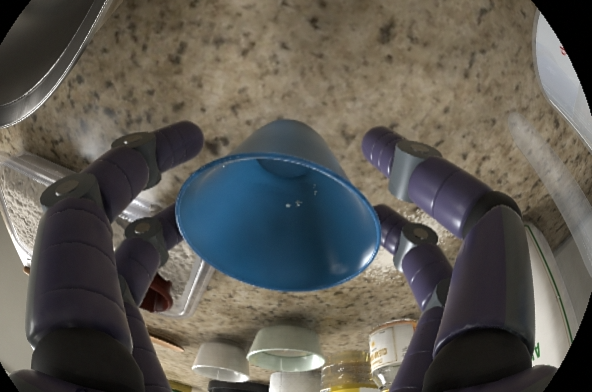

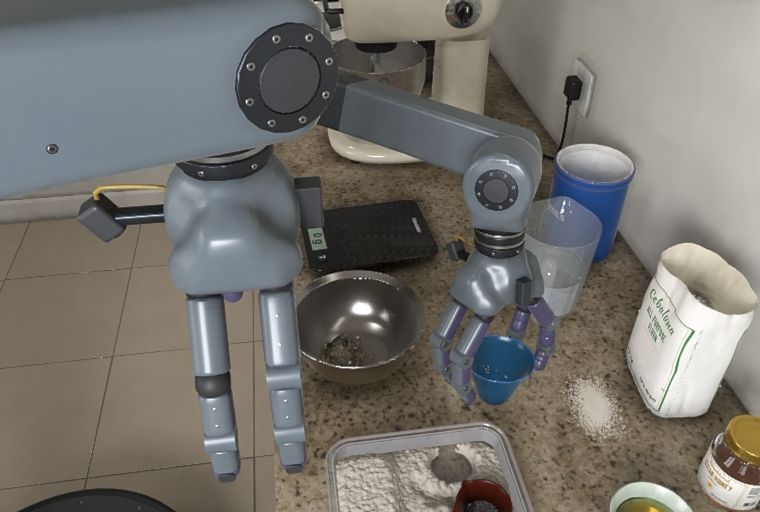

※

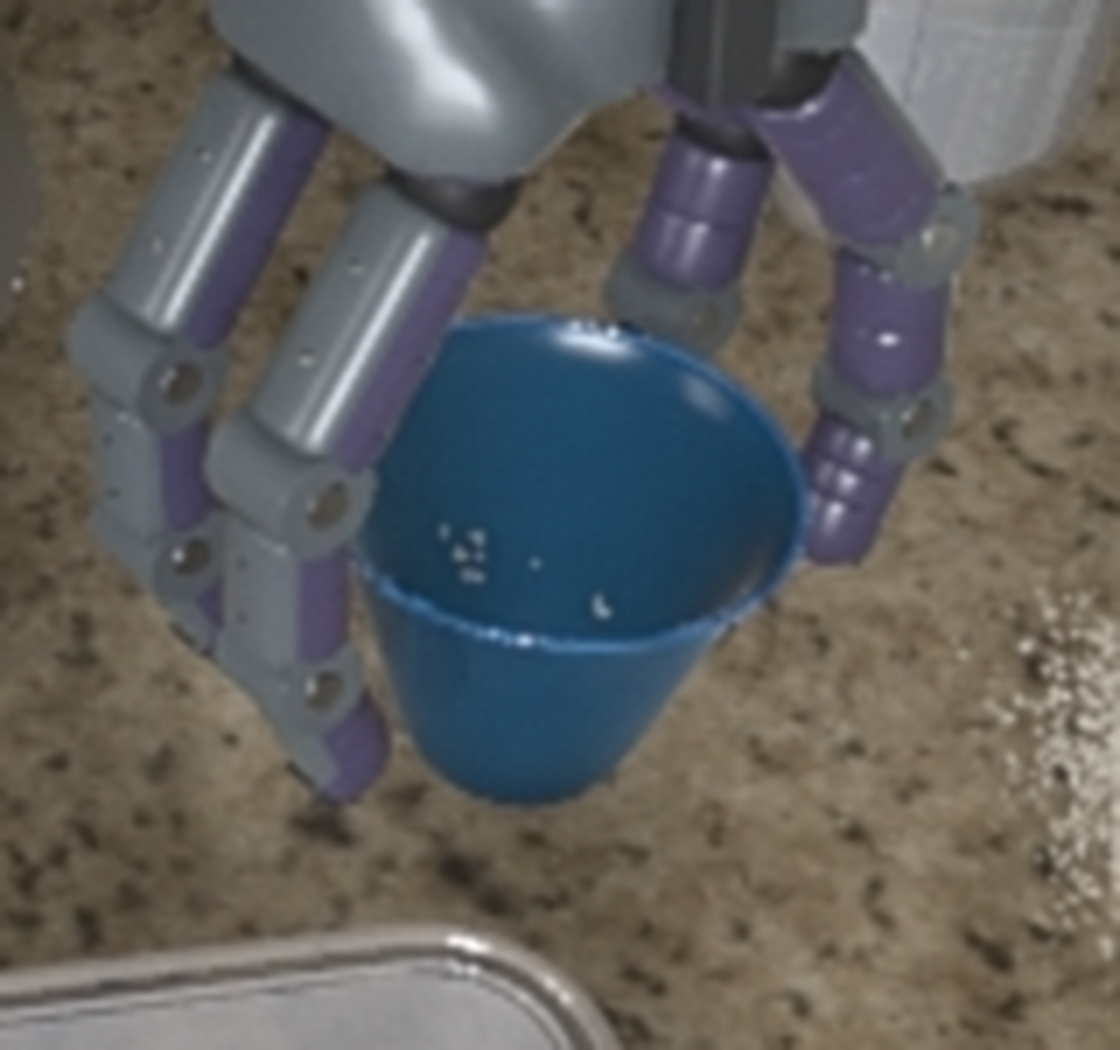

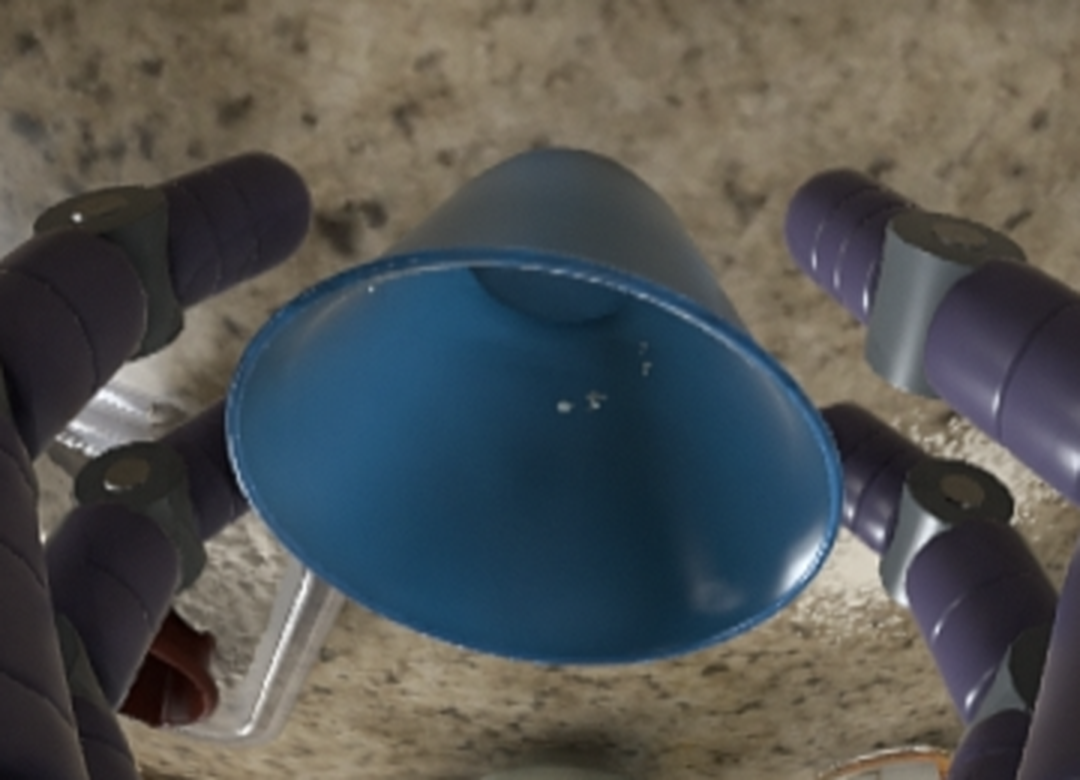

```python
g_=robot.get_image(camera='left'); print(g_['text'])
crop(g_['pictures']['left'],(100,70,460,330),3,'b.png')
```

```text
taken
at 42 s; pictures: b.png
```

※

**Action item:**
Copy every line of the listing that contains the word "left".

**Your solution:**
g_=robot.get_image(camera='left'); print(g_['text'])
crop(g_['pictures']['left'],(100,70,460,330),3,'b.png')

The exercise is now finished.